Kretschmann kritisiert Bürokratie

Ungern erinnert sich Tremmel indes an den Zwist mit dem Landratsamt Esslingen zurück, ein geplanter Stall wurde nicht genehmigt. In der Stadt Metzingen fand das Projekt jedoch Fürsprecher, das Landratsamt Reutlingen genehmigte den Stall, der sich am Florian befindet. Längst sei der Landkreis Esslingen, so Tremmel, „nicht mehr so bockig“ und unterstützte die Ziegenbeweidung: „Danke, dass sie sich so verändert haben“, meinte er mit Blick auf die Erste Landesbeamtin Marion Leuze-Mohr, die den Sinneswandel bekräftigte.

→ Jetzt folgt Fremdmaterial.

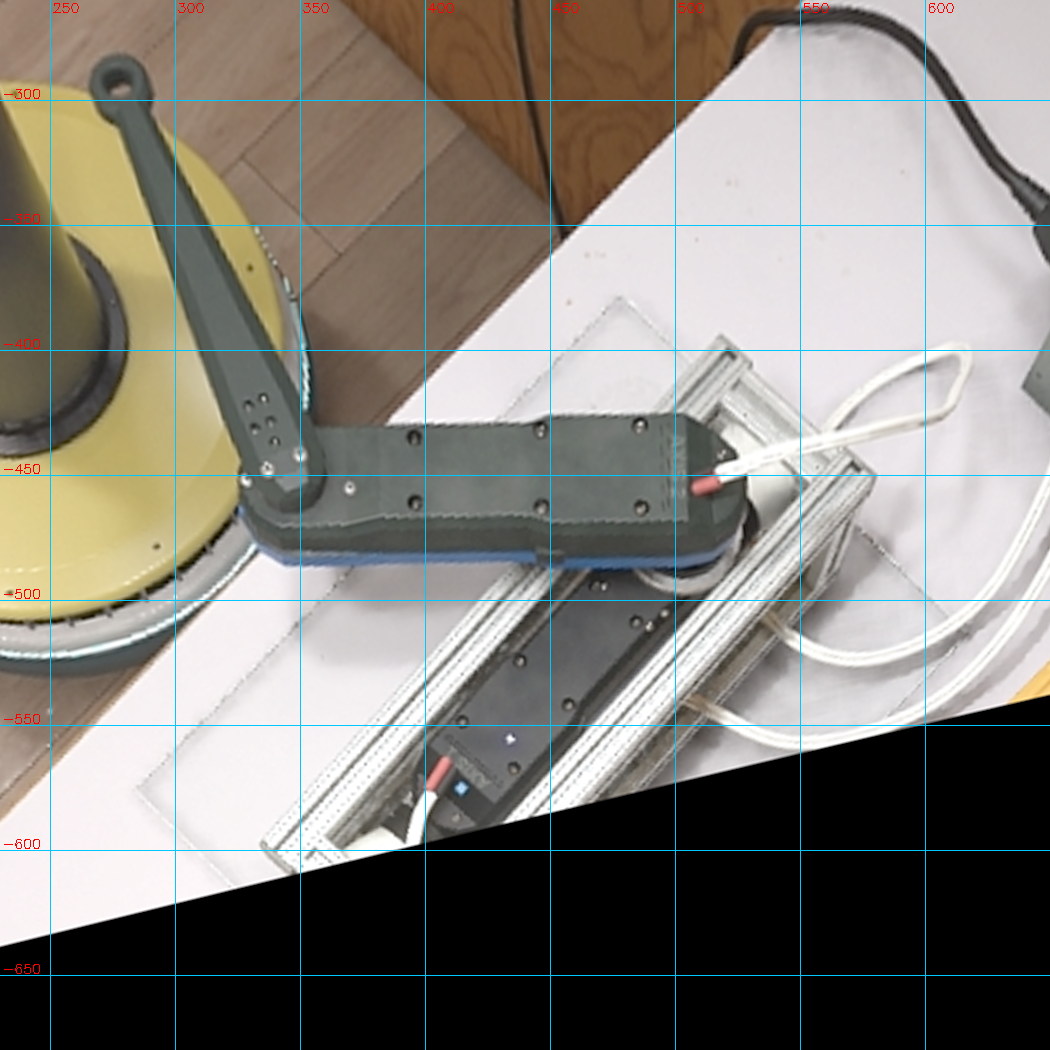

Doch der Ministerpräsident zeigte sich wenig amüsiert: „Das sind Geschichten, die mir so nicht gefallen.“ Klar: Schutzvorschriften müssten sein. Aber, so der Ministerpräsident: „Ich rege mich jeden Tag darüber auf, wie überbürokratisiert wir sind.“ Die vom Albverein gewünschte Hütte am Jusi werde kommen, meinte er, und die Erste Landesbeamtin Leuze-Mohr sicherte eines zu: „Ich werde mich kümmern.“

Im elften Jahr weiden nun die Ziegen auf dem Jusi, das Ziel ist erreicht: Der Hausberg von Kohlberg und Kappishäusern ist längst nicht mehr so verbuscht, die Tiere haben ganze Arbeit geleistet beim Erhalt des landschaftsprägenden Charakters des Jusi. Der Ministerpräsident zollte den Albvereinlern großen Respekt für ihr Engagement: „Das ist eine super Sache“, vom bürgerschaftlichen Engagement lebe das ganze Land. Besonders lobenswert fand er, dass sich am Projekt auch junge Menschen beteiligen würden.

74

Ziegen gehören zu der Herde der Albvereins-Ortsgruppe Kohlberg-Kappishäusern.